Lundi, lors de la 57e session de la Commission économique pour l’Afrique (CEA) à Addis-Abeba, le Maroc a réaffirmé son engagement en faveur de la Zone de libre-échange continentale africaine (ZLECAf). Le ministre de l’Industrie et du Commerce, Ryad Mezzour, a souligné la nécessité d’une approche audacieuse pour accélérer la mise en œuvre de cet ambitieux projet.
Un rôle moteur pour le Maroc
Élu à l’unanimité à la présidence de cette session, le Maroc accueillera également la 58e édition en 2026. À cette occasion, M. Mezzour a qualifié la ZLECAf de « défi de génération » et de levier essentiel de l’Agenda 2063. Il a rappelé que depuis son retour à l’Union africaine en 2017, le Maroc s’est positionné comme un pont entre le Nord et le Sud, conjuguant tradition et innovation.
L’objectif du royaume est clair : rompre avec la dépendance de l’Afrique aux matières premières et bâtir des chaînes de valeur compétitives. À titre d’exemple, il a mis en avant le rôle du Maroc dans l’industrie des engrais – où il détient plus de 20 % de la production mondiale – ainsi que son leadership dans le secteur automobile, avec un projet de mobilité électrique reliant le Maroc, la RDC et la Zambie.
Des infrastructures et des réformes nécessaires
Pour accélérer l’intégration économique du continent, le ministre a plaidé pour la création d’un Fonds d’infrastructures pour la ZLECAf, afin de combler les déficits actuels, qui coûtent près de 2 % du PIB africain chaque année. Ce fonds pourrait être soutenu par des institutions telles que la Banque africaine de développement (BAD) et Casablanca Finance City.
Outre l’infrastructure, l’adaptation aux défis climatiques est un enjeu majeur.

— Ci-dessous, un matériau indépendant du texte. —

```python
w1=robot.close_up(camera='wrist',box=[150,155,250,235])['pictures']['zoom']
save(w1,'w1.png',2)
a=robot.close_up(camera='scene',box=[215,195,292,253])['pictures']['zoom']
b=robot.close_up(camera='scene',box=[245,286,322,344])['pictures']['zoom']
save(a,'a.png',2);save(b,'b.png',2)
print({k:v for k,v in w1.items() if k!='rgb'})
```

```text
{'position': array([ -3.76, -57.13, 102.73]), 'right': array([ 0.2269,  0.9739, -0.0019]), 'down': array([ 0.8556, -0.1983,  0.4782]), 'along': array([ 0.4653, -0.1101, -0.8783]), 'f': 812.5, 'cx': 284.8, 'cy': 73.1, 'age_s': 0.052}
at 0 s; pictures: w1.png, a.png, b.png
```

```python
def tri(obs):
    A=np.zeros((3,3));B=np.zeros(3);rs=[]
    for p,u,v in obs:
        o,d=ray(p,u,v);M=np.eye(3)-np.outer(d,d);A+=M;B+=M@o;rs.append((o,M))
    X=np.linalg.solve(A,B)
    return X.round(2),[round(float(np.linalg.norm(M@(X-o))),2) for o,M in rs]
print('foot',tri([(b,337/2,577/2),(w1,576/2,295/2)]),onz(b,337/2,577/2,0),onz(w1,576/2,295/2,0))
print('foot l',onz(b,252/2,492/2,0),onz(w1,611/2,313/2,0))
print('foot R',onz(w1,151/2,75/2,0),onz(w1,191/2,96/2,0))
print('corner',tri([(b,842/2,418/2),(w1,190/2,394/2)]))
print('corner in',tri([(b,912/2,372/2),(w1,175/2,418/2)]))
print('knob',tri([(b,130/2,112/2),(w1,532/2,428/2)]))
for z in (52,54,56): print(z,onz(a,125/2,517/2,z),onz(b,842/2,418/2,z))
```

Le Maroc met en avant l’agriculture intelligente face au climat et insiste sur le rôle stratégique des femmes et des jeunes dans les PME, moteurs de l’industrialisation durable et de la transformation économique du continent.
Un cap vers une Afrique intégrée et compétitive
L’intervention marocaine illustre une vision ambitieuse : faire de la ZLECAf un véritable levier de croissance en misant sur l’industrialisation durable, l’intégration régionale et la transition verte et numérique. L’Afrique se trouve à un tournant stratégique, et le Maroc entend jouer un rôle clé dans cette dynamique en apportant son savoir-faire et son expérience.